日本の子どもが数学のできない理由

2015年11月16日 14:21

小学校の算数は、数学の基礎だ。と思われている方は、認識を改めた方がいい。

小学校の算数の授業は、国語の授業だからである。で、国語の授業は何をやっているかというと、道徳の授業なのである。もちろん、道徳の授業は道徳の事業をやっている。道徳オリエンテッドな学校教育である。残念だが。

さて、では算数でどんな授業が展開されているかというのをみなさんにご紹介したい。これはわたしの勤めている学校の2年生の学年主任(校長からは絶大の信頼を勝ち取っている人)の授業の様子だ。
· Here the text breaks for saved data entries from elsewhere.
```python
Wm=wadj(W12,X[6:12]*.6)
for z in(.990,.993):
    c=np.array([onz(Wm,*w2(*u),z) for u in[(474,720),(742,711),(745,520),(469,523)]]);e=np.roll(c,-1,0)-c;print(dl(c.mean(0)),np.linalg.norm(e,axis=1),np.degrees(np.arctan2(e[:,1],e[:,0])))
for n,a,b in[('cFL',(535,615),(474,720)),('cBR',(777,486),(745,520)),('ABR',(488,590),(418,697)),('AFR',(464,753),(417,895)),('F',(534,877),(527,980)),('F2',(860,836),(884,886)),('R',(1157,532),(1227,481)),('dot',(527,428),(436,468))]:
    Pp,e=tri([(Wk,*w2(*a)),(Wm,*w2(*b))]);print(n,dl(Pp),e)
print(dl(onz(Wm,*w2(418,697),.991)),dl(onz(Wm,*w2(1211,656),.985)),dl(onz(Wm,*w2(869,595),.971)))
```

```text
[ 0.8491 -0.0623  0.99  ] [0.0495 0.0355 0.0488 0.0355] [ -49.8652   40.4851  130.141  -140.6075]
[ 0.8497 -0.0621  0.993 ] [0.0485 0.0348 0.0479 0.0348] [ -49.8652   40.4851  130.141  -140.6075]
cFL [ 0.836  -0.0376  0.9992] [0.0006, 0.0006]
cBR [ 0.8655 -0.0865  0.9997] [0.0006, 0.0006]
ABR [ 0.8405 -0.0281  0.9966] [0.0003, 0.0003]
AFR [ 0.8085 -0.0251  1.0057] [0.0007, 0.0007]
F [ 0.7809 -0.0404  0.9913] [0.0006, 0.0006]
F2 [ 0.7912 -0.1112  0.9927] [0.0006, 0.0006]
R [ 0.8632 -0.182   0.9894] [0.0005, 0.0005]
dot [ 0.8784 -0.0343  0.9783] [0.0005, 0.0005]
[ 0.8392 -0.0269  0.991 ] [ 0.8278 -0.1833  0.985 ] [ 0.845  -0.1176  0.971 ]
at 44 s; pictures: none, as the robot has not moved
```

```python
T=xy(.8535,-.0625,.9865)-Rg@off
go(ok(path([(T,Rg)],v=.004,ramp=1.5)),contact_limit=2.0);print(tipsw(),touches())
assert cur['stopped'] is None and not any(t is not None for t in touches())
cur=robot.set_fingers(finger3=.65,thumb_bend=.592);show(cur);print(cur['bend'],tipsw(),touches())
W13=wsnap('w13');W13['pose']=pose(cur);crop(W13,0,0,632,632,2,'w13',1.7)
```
2年生の算数のハイライトといえば、もちろん九九である。この九九をめぐって、こんな授業が行われている。(おそらくこれが平均的な進め方である)まず、子どもたちにこういう質問をするのだ。

①5×2の計算の問題を考えましょう。
②2×5の計算の問題を考えましょう。

子どもたちの頭の中は??????になる。

正解はたとえば

①鉛筆5本ずつを2人に上げます。全部で何本いりますか。
②鉛筆2本ずつを5人に上げます。全部で何本いりますか。

とならなくてはならない。

5×2と2×5はまったくちがうということになってしまうのだ。理科系の人間のわたしには、ここにこだわる理由がまったくわからない。もしかしたら、すごく算数教育的な意味があるのかもしれないが、さらに罪深いことに、これは小学校2年生にはぎゃくにわかりにくい説明になってしまう。

5×2と2×5も交換法則で同じでいいではないか。と思う私は圧倒的少数派で、これにこだわりを見せて数時間もかけてこれをできるようにするのだが、子どもたちはますます混乱をおぼえるのである。そんな説明しないで、九九を覚えさせた方がいいのでは。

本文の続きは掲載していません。